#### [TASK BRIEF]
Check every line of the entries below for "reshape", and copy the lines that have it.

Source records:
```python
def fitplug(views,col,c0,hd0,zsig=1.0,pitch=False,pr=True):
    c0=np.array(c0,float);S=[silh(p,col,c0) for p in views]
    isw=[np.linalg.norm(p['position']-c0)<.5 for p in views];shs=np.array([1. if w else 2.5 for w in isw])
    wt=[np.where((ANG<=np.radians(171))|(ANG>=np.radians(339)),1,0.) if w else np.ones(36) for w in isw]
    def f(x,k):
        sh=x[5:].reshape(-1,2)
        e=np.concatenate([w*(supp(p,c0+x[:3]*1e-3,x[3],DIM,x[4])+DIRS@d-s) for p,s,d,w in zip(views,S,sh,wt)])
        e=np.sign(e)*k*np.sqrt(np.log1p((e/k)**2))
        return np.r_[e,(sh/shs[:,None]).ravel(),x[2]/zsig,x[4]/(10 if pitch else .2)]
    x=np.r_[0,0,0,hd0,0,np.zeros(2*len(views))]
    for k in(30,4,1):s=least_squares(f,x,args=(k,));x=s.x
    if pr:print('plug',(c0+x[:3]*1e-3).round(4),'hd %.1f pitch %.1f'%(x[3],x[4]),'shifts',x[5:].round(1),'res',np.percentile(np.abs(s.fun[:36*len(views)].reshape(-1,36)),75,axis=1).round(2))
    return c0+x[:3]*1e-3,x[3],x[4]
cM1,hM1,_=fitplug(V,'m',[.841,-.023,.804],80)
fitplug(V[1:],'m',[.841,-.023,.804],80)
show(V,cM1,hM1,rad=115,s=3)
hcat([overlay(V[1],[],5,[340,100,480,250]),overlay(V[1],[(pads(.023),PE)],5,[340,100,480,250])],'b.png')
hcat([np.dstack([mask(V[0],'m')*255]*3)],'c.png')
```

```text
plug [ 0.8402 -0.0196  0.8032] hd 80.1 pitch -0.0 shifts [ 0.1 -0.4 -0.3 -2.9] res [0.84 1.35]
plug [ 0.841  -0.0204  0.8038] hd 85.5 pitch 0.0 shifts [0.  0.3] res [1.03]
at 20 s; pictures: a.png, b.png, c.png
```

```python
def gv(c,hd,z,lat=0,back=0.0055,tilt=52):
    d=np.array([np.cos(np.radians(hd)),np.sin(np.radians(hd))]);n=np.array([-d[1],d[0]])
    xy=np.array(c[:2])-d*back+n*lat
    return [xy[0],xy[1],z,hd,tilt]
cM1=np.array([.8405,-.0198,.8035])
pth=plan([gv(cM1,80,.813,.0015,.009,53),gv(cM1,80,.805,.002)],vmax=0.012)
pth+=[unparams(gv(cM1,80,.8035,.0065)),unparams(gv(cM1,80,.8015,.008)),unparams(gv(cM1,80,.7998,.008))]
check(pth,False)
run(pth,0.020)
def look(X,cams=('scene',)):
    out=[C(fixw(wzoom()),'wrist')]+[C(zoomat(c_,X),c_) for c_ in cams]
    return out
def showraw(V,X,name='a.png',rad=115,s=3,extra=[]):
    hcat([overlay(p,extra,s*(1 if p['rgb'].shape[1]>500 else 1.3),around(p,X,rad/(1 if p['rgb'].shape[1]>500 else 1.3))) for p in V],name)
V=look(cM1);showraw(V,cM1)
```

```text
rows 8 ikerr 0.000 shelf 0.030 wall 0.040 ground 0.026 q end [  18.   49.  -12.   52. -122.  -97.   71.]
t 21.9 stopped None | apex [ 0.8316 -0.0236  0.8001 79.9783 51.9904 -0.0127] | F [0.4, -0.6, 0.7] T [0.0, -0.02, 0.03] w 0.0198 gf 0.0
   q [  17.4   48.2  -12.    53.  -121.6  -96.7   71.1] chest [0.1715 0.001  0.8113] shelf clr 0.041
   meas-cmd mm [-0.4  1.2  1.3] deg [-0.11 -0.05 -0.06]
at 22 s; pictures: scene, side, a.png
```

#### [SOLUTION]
        sh=x[5:].reshape(-1,2)
    if pr:print('plug',(c0+x[:3]*1e-3).round(4),'hd %.1f pitch %.1f'%(x[3],x[4]),'shifts',x[5:].round(1),'res',np.percentile(np.abs(s.fun[:36*len(views)].reshape(-1,36)),75,axis=1).round(2))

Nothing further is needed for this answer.